Vainqueur, Olkar veut à présent se rendre maître d’un fabuleux trésor : le bandeau de Vishnou. Mais le rajah l’a caché et ne veut s’en dessaisir. Olkar imagine alors, pour le faire fléchir, d’utiliser Laméa. C’est toutefois compter sans l’intelligence de la Bayadère : héroïque, elle a déjà commencé à rassembler les partisans de Démaly afin de lui rendre son trône par la force ou la ruse. Elle accepte la proposition faite par Olkar de rencontrer Démaly pour qu’il révèle son secret. Mais elle profite de sa rencontre avec  le prisonnier pour lui faire part de ses plans de soulèvement et l’exhorter au courage. Retournant ensuite vers Olkar, elle feint de pouvoir lui apporter le bandeau qu’il convoite : elle le fera au cours d’une splendide fête, organisée pour les vainqueurs et les vaincus, qui aura lieu sur la place publique.
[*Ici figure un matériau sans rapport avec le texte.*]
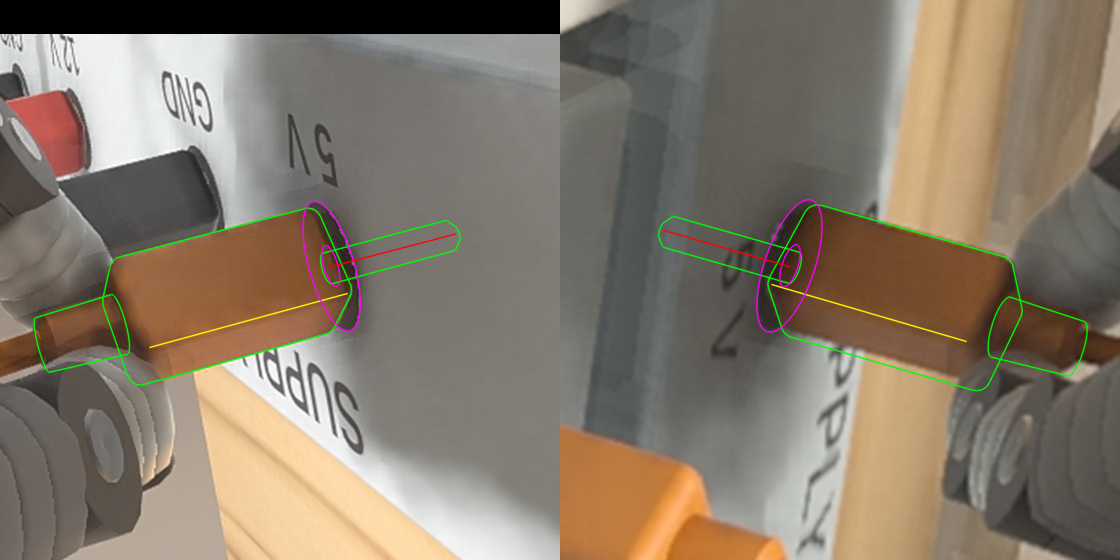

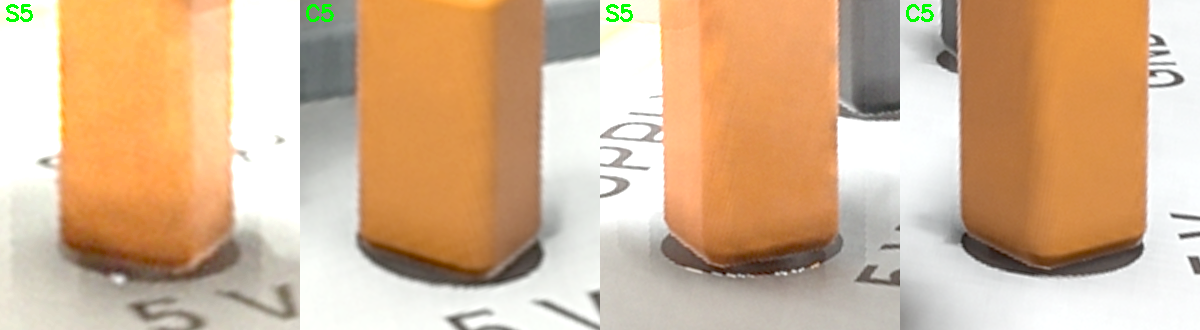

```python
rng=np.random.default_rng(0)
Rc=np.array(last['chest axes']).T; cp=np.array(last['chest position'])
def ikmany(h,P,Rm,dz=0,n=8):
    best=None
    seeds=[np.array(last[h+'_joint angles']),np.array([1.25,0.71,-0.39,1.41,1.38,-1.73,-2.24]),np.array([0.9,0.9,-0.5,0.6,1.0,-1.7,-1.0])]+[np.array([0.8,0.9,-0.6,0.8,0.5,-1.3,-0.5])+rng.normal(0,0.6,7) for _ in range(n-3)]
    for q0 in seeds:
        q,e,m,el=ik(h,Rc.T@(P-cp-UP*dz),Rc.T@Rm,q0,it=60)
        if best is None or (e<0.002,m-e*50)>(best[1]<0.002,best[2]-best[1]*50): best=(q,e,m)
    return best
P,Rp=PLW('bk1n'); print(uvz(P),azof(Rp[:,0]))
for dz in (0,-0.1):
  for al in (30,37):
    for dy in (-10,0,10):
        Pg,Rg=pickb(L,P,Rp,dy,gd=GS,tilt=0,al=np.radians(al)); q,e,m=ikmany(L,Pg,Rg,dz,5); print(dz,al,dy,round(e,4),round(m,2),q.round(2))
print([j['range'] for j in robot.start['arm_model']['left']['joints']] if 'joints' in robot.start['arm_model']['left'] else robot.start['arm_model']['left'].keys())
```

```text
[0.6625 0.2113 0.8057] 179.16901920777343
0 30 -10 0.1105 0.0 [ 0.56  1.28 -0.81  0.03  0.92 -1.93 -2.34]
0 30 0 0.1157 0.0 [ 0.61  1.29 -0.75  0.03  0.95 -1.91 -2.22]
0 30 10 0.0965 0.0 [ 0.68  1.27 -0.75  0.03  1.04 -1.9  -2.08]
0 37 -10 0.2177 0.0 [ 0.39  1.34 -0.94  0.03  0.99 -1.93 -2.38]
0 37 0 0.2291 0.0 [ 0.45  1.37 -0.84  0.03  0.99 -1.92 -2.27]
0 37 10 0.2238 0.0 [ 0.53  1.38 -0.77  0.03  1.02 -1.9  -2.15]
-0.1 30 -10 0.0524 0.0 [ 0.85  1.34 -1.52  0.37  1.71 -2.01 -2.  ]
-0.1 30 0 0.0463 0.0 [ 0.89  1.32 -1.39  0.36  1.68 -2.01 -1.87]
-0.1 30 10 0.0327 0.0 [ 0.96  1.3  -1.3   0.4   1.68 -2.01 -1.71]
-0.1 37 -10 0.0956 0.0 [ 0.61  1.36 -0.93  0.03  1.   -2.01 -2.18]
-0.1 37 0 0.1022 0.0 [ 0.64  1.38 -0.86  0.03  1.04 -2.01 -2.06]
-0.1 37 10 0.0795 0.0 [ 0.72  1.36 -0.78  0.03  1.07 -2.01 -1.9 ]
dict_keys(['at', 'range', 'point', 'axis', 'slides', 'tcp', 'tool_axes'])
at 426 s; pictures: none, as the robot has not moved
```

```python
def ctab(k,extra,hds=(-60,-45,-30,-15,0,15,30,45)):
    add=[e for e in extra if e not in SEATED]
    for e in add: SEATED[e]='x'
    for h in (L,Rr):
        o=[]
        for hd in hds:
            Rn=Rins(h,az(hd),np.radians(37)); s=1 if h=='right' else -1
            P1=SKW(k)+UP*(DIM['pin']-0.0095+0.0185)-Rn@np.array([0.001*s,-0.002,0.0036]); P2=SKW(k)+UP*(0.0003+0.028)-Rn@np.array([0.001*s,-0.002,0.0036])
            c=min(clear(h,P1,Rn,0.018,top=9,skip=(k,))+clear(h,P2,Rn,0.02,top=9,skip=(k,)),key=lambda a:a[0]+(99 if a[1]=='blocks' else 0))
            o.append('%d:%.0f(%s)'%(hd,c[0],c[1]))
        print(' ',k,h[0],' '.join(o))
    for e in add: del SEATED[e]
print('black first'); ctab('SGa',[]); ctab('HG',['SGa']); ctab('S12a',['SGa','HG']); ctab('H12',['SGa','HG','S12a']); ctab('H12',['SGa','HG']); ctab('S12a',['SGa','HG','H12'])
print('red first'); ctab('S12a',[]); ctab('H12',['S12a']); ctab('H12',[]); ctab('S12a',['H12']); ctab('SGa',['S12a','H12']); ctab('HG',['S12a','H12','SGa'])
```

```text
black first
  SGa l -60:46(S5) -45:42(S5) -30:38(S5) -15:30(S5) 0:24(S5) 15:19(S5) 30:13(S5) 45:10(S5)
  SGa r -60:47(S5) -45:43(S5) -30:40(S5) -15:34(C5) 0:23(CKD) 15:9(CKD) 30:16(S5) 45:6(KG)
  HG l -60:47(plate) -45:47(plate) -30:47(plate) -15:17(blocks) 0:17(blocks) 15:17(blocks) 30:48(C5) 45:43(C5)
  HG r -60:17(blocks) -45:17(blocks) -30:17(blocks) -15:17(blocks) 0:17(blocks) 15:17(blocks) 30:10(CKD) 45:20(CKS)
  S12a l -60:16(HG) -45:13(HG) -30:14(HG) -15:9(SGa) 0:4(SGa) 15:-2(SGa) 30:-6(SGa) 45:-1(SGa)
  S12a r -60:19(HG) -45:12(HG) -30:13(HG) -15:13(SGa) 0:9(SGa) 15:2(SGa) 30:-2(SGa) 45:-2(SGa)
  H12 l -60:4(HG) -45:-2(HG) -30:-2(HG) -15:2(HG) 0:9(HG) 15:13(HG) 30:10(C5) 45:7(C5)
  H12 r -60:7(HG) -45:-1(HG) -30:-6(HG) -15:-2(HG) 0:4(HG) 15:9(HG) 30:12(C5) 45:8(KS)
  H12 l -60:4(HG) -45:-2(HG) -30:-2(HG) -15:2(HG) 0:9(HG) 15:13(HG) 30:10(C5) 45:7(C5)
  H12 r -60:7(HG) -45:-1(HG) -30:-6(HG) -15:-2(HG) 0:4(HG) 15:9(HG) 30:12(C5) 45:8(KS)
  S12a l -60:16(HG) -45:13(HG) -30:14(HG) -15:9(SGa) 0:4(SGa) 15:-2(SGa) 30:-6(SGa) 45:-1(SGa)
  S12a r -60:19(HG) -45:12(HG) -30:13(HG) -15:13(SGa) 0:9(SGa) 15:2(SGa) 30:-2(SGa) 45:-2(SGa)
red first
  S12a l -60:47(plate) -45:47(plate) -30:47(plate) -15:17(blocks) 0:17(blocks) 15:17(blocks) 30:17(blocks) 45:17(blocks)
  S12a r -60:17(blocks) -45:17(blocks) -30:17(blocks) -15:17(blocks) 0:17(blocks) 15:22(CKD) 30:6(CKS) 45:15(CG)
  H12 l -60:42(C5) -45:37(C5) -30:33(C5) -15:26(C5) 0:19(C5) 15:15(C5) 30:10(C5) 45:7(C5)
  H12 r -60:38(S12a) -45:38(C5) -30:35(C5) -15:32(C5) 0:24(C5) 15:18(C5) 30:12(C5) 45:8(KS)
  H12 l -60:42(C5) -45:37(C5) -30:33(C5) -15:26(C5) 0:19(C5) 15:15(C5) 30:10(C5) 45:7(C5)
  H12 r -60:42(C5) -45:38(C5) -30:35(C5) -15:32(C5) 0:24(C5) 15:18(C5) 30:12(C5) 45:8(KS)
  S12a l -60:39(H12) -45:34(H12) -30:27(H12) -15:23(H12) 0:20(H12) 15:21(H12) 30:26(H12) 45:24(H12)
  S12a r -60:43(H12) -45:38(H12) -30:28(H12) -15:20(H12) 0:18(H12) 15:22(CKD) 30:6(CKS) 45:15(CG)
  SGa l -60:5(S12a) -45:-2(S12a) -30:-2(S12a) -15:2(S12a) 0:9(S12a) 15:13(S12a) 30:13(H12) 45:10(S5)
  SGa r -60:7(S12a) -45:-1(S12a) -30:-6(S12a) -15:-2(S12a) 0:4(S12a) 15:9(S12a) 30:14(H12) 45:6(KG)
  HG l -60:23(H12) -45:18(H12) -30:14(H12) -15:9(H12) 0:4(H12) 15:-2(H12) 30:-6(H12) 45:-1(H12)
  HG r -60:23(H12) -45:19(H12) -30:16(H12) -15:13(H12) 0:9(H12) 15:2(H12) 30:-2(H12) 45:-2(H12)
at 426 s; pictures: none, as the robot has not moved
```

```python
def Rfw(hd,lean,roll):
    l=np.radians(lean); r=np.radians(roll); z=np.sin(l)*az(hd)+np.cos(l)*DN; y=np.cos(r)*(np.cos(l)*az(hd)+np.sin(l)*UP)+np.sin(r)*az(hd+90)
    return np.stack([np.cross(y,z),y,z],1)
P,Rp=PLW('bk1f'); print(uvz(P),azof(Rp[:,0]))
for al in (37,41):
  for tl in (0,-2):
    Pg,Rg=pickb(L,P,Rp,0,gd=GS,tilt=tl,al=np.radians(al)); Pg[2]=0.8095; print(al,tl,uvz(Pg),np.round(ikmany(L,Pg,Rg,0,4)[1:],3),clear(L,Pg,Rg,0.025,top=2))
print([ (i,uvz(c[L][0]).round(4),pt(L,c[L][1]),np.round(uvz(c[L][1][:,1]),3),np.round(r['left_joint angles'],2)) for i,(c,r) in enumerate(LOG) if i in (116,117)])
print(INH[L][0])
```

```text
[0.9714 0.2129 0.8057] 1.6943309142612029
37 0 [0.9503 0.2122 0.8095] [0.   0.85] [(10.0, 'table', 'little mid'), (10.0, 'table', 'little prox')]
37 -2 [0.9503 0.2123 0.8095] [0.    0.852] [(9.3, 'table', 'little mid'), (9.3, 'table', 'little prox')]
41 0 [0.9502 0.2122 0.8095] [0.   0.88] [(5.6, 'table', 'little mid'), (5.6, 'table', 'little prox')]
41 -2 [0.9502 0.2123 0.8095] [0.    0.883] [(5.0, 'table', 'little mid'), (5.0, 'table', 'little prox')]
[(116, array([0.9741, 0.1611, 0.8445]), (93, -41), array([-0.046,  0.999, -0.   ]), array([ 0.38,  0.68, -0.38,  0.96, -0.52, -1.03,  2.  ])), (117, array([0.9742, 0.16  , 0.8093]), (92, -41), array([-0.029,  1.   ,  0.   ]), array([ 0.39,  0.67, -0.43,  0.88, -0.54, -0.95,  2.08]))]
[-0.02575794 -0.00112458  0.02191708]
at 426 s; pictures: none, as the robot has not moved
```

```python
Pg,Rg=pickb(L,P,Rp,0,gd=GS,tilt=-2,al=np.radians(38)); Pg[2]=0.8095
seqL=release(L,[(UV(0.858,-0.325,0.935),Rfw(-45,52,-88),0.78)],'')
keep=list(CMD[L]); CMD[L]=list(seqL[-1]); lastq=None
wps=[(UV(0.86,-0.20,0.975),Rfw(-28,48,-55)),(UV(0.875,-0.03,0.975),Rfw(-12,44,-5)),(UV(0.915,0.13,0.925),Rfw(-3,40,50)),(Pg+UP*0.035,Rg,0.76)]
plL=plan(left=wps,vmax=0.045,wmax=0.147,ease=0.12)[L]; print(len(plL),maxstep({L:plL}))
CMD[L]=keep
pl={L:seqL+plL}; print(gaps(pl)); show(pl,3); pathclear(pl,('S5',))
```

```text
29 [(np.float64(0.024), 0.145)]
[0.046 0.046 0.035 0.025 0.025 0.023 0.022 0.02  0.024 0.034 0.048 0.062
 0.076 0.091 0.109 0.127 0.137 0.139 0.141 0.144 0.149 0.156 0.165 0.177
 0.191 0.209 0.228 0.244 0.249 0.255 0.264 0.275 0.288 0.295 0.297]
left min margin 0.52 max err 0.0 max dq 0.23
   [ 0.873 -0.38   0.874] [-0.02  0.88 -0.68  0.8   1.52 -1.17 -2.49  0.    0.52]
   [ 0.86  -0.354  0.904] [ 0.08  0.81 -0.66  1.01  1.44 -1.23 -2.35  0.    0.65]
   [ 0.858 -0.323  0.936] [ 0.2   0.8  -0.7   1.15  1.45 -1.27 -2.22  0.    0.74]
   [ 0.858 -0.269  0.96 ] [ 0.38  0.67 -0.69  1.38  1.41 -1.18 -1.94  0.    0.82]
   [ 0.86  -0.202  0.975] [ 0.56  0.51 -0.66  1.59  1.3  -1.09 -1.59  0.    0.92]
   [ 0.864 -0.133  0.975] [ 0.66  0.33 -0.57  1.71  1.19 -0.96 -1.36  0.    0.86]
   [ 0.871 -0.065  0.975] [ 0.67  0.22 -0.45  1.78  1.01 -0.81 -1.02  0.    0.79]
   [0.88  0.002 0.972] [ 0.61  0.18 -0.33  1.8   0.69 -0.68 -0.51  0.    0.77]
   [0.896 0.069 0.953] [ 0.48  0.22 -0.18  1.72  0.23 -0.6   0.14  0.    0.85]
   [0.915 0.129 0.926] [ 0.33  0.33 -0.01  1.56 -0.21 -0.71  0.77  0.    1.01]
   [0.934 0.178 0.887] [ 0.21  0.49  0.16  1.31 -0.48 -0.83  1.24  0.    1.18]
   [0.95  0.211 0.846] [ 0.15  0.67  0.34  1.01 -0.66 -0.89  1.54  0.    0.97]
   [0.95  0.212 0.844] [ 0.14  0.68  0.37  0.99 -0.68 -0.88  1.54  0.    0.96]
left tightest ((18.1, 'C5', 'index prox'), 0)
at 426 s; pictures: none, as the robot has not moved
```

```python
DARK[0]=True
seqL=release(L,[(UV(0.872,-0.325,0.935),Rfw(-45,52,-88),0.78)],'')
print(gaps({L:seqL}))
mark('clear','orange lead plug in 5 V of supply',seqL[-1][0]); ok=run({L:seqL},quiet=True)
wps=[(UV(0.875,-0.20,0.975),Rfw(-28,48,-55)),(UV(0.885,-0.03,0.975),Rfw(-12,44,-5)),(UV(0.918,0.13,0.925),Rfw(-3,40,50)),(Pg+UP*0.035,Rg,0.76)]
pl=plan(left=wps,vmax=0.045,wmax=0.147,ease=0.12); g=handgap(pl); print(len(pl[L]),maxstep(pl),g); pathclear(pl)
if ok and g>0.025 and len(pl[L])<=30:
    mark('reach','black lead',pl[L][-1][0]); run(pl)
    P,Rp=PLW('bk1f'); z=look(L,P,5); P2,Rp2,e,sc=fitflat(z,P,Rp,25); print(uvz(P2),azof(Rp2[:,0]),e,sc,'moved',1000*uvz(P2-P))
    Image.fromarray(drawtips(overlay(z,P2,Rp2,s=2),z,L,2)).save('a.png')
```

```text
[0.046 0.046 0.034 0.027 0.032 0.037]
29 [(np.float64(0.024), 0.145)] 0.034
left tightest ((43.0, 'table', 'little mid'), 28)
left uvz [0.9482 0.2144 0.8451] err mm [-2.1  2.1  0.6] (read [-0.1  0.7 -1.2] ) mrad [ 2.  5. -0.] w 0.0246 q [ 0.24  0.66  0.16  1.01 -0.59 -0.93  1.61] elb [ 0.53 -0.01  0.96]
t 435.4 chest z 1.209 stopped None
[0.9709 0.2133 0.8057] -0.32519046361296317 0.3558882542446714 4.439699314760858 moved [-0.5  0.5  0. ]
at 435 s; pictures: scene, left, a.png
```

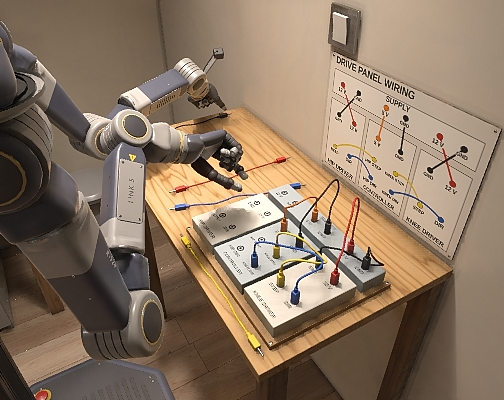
Lors de cette fête, elle entreprend de séduire Olkar pour l’affaiblir. Ses compagnes, les autres Bayadères, font de même avec ses guerriers. Usant des charmes de la volupté, elles les désarment. Les partisans de Démaly n’ont plus alors qu’à fondre sur eux pour les faire fuir.

Acte III

À l’intérieur du palais du rajah.

Laméa a rétabli son prince sur le trône mais, en dépit de son amour pour lui, ne veut pas l’épouser car ce serait enfreindre la loi sacrée. Démaly, pour la conquérir va user à son tour d’un stratagème. Il prétend avoir reçu pendant le combat avec des Marattes une blessure mortelle. La désolation règne parmi ses sujets. Le Brame déclare avec solennité que, s’il meurt sans être marié, son salut dans l’au-delà est compromis. Il autorise donc la plus courageuse des femmes du harem à s’unir à son rajah, rappelant néanmoins que l’élue devra périr alors à sa suite sur le bûcher. Laméa, seule, suit son coeur et accepte sans faiblir ce cruel destin. Démaly apparaît alors bien vivant aux yeux de tous et l’invite à le rejoindre sur le trône plutôt que dans les flammes. Le Brame donne son consentement en rappelant que le dieu Vishnou avait lui-même contracté une telle union. Les réjouissances peuvent débuter.